Hereinspaziert und her damit!

Kunst und Spaß, wie leicht geht das: Die Londoner Low-pop-Artistin Sarah Lucas mit Wachsobjekten und Sexinstallationen in Frankfurt/Main  ■ Von Martin Pesch

Der derzeitige Trubel um das Phänomen „Junge Kunst aus London“ mache sie sehr nervös, sagt Sarah Lucas. Insbesondere die Vorstellung, daß sich in zwei Jahren, wenn sie vielleicht ihre besten Arbeiten produzieren könnte, niemand mehr dafür interessieren würde. Zur Zeit sagt jeder zur ihr: Hereinspaziert und her damit!

Die 1962 geborene Sarah Lucas gehört zu einer Szene jüngerer KünstlerInnen aus Großbritannien, die in den letzten zwei Jahren für Furore gesorgt haben. Dafür, daß hier eine bestimmte Art junger Kunst überhaupt zu einem Thema werden konnte, waren ökonomische wie psychologische Gründe ausschlaggebend. In Großbritannien hat die Saatchi Collection der beiden Werbebrüder Saatchi & Saatchi einen immensen Einfluß. Als deren Gremien sich entschlossen, in junge Kunst zu investieren, war dies der Anlaß, überhaupt Arbeiten von KünstlerInnen zu beachten, die gerade ihre Ausbildung abgeschlossen hatten. Galerien mußten danach keine große Aufbauarbeit mehr leisten.

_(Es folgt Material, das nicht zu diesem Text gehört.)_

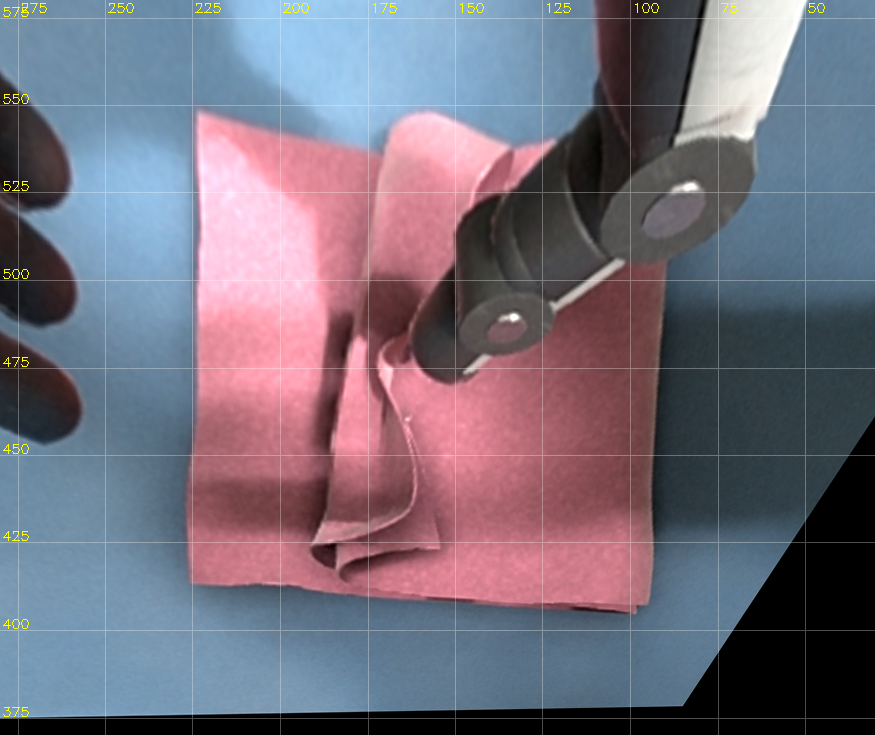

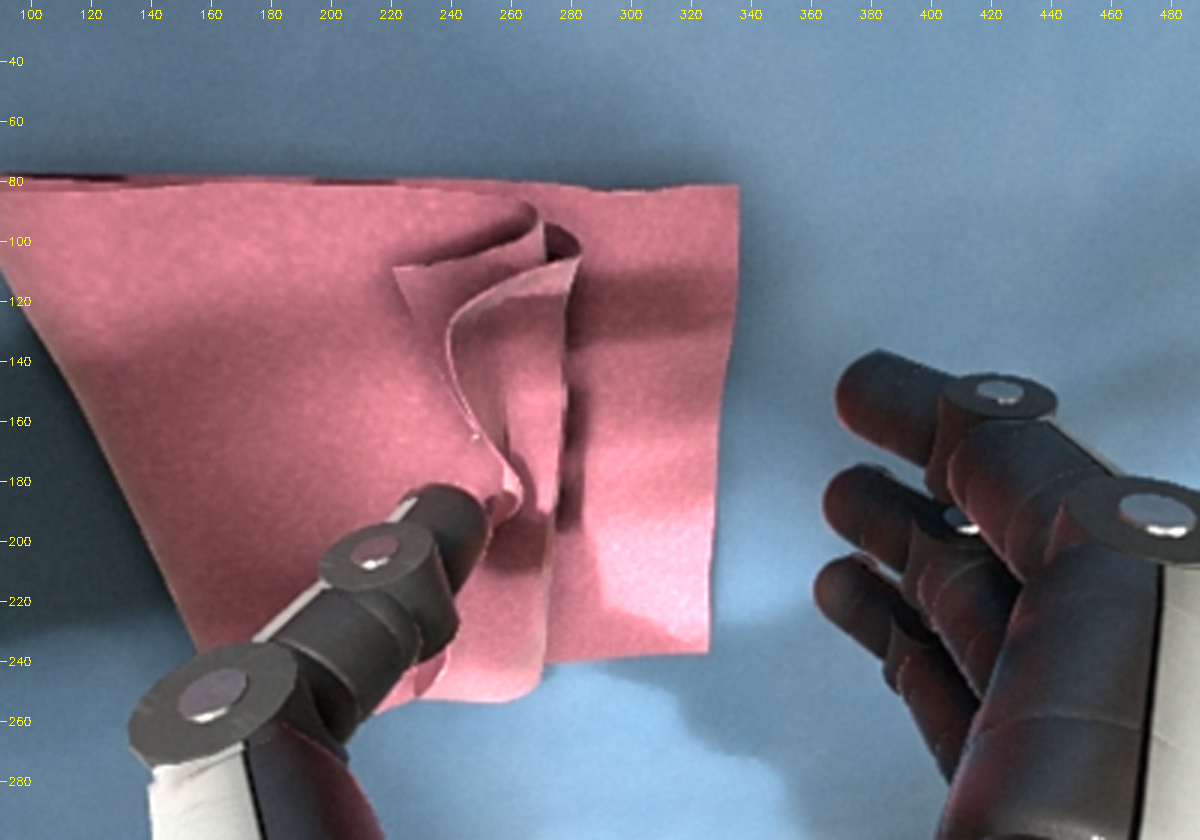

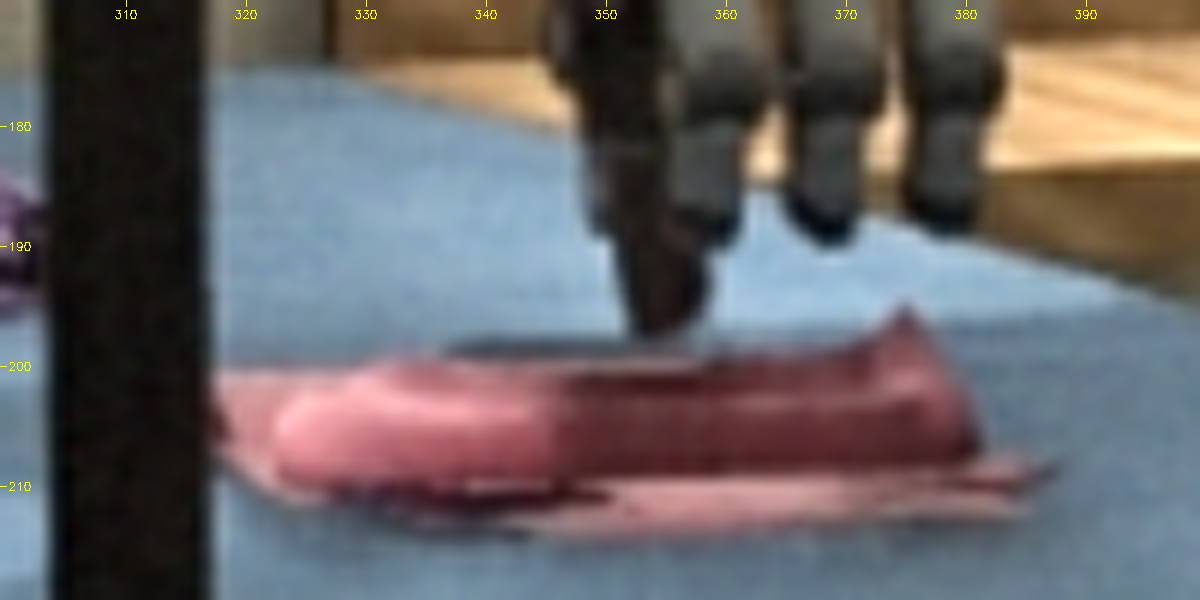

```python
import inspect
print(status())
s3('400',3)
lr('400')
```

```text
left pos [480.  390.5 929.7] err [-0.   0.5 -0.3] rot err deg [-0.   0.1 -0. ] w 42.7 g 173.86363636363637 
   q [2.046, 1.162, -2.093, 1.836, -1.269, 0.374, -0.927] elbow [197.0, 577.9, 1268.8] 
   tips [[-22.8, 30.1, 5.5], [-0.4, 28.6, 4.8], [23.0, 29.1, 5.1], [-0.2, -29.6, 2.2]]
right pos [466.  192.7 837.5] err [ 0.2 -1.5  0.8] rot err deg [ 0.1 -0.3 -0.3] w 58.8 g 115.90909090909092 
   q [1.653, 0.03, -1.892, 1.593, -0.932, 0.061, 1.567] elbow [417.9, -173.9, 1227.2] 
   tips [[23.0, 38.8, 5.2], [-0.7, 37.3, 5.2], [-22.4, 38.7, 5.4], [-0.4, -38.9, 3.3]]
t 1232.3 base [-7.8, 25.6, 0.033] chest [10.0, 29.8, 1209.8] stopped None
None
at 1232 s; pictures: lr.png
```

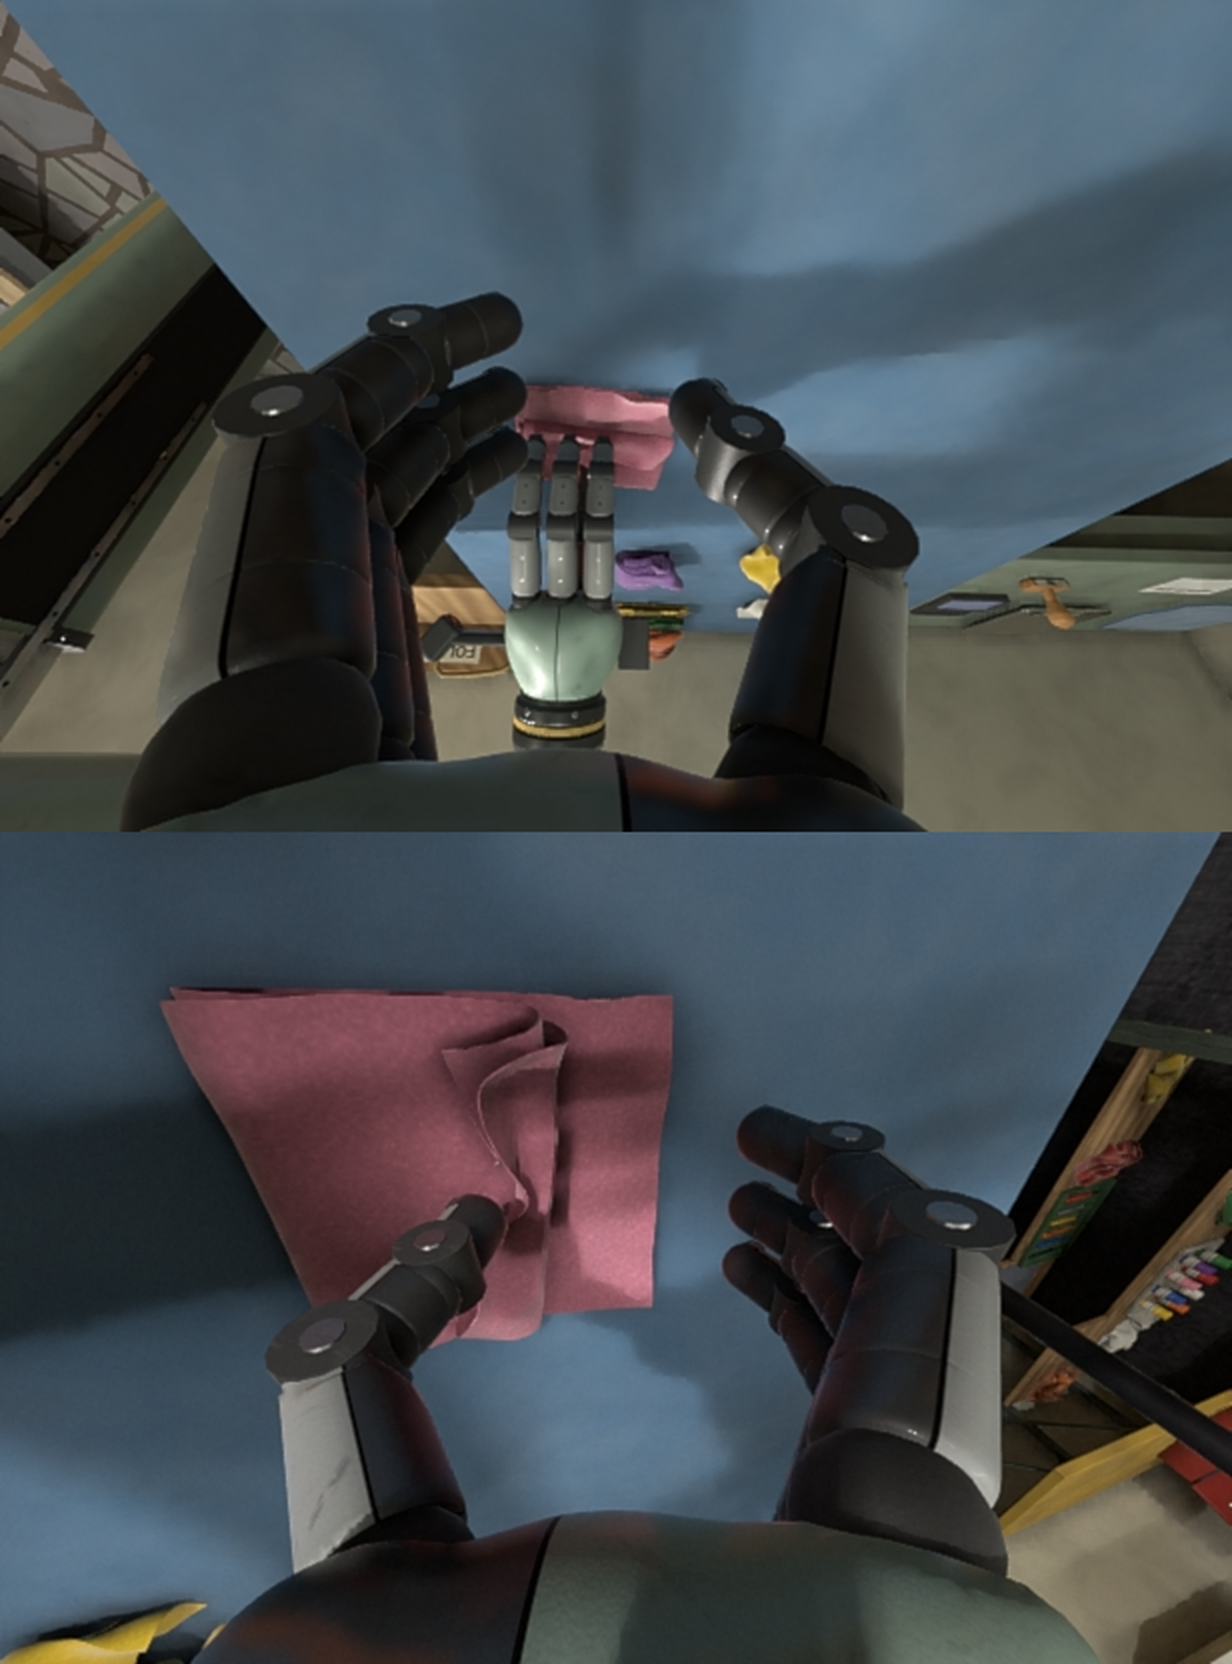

Ihr Erfolg füllt aber auch ein Vakuum aus, das der Kunstboom der achtziger und die Reflexionsversuche der Neokonzeptkunst Anfang der neunziger Jahre hinterlassen haben. An der Vehemenz und Schnelligkeit, mit denen sich ein bestimmter Kreis von Namen in Galerieanzeigen und in Kunstzeitschriften ausgebreitet hat, ist die Tatsache abzulesen, daß den KunstmanagerInnen die um Kontexte und pc-Ansprüche bemühte Kunst wenig Spaß gemacht hat. Vordergründig war bei der jungen Londoner Garde das zu haben, was als Mangel empfunden wurde: Provokation, Tabubruch, Leben, Blut und Gestank. Damit schmückt man sich gern. Die konservierten Tierkadaver von Damien Hirst, der Sid Vicious mit Pistole in Vitrine von Gavin Turk, die Gemälde von extrem fettleibigen Menschen von Jenny Saville oder die stilisierten Schwänze und obszönen Gesten von Sarah Lucas – das alles wurde inzwischen zu einer Szene, zu einer künstlerischen Position homogenisiert.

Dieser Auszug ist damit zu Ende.